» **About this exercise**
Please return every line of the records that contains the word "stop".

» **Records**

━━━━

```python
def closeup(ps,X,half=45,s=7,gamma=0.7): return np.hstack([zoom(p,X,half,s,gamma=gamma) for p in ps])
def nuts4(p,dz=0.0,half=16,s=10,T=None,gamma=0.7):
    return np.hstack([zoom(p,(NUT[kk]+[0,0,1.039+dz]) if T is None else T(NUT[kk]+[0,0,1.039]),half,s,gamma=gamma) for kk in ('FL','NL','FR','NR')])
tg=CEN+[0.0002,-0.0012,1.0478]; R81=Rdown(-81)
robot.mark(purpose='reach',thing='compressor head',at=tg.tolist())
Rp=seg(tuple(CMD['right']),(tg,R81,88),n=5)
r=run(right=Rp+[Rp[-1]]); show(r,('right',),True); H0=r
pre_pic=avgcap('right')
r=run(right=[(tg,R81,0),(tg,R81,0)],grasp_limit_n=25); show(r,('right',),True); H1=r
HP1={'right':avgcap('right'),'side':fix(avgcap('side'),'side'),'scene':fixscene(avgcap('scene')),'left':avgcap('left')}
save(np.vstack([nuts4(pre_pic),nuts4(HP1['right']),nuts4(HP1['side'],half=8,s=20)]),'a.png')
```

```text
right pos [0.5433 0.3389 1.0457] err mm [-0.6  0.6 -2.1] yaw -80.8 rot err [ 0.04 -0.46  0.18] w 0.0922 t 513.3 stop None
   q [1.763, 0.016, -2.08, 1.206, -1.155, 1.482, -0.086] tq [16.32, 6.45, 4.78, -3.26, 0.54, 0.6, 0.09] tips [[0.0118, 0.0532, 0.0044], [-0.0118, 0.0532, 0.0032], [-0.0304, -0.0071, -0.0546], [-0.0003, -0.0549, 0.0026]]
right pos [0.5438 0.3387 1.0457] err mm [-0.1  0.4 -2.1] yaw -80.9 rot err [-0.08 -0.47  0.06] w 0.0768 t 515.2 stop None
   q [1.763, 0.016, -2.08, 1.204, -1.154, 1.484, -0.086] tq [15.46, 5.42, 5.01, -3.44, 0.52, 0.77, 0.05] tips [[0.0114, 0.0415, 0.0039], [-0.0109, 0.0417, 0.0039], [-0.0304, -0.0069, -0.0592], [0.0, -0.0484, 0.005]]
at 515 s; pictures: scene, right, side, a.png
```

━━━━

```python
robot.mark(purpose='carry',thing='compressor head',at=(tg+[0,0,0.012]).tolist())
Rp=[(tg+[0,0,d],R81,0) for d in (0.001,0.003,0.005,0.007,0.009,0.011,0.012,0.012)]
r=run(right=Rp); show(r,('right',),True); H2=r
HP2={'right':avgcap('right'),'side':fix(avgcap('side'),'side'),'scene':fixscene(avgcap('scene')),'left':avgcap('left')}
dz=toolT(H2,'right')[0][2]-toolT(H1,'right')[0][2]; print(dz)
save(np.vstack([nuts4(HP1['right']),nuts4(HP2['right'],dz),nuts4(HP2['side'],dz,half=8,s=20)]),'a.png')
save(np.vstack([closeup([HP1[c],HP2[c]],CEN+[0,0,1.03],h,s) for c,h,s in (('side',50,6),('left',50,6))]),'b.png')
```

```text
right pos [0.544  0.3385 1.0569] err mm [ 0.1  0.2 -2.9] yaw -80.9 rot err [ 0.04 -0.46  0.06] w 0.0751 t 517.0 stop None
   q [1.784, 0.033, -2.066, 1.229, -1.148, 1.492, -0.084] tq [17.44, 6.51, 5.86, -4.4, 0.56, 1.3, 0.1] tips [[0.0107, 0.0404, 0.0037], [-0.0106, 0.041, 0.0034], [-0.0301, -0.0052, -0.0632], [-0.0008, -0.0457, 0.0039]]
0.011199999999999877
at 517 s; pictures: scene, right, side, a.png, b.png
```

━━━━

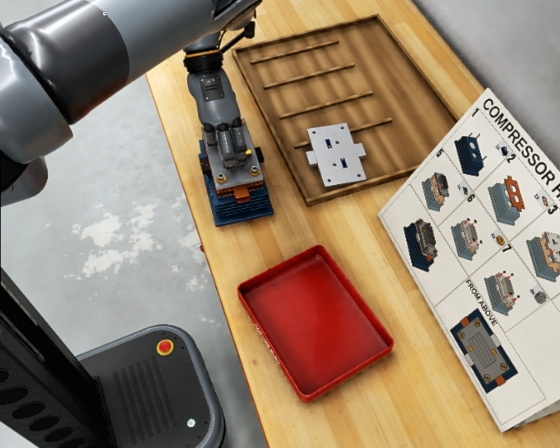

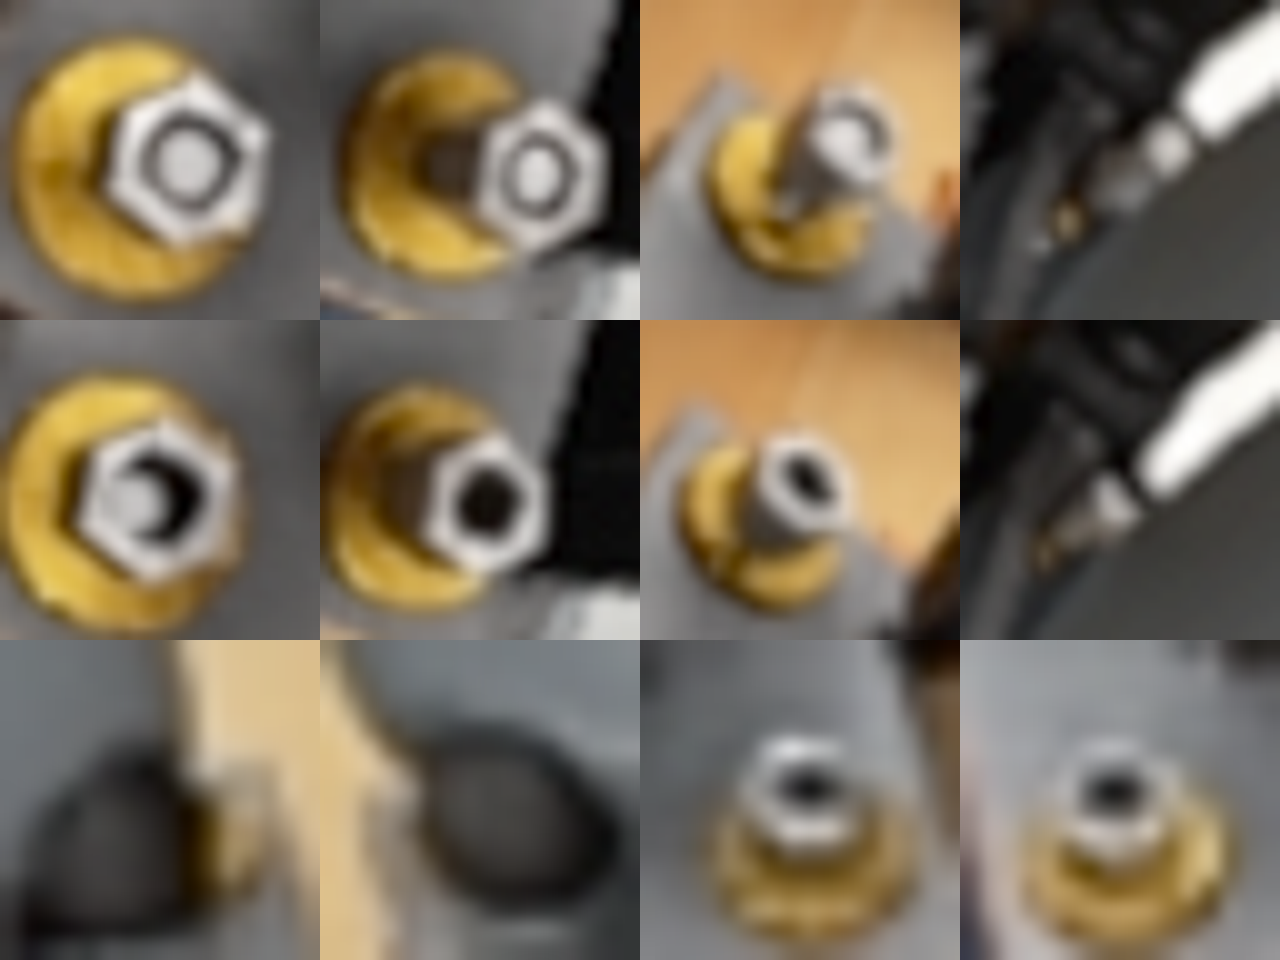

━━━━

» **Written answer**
right pos [0.5433 0.3389 1.0457] err mm [-0.6  0.6 -2.1] yaw -80.8 rot err [ 0.04 -0.46  0.18] w 0.0922 t 513.3 stop None
right pos [0.5438 0.3387 1.0457] err mm [-0.1  0.4 -2.1] yaw -80.9 rot err [-0.08 -0.47  0.06] w 0.0768 t 515.2 stop None
right pos [0.544  0.3385 1.0569] err mm [ 0.1  0.2 -2.9] yaw -80.9 rot err [ 0.04 -0.46  0.06] w 0.0751 t 517.0 stop None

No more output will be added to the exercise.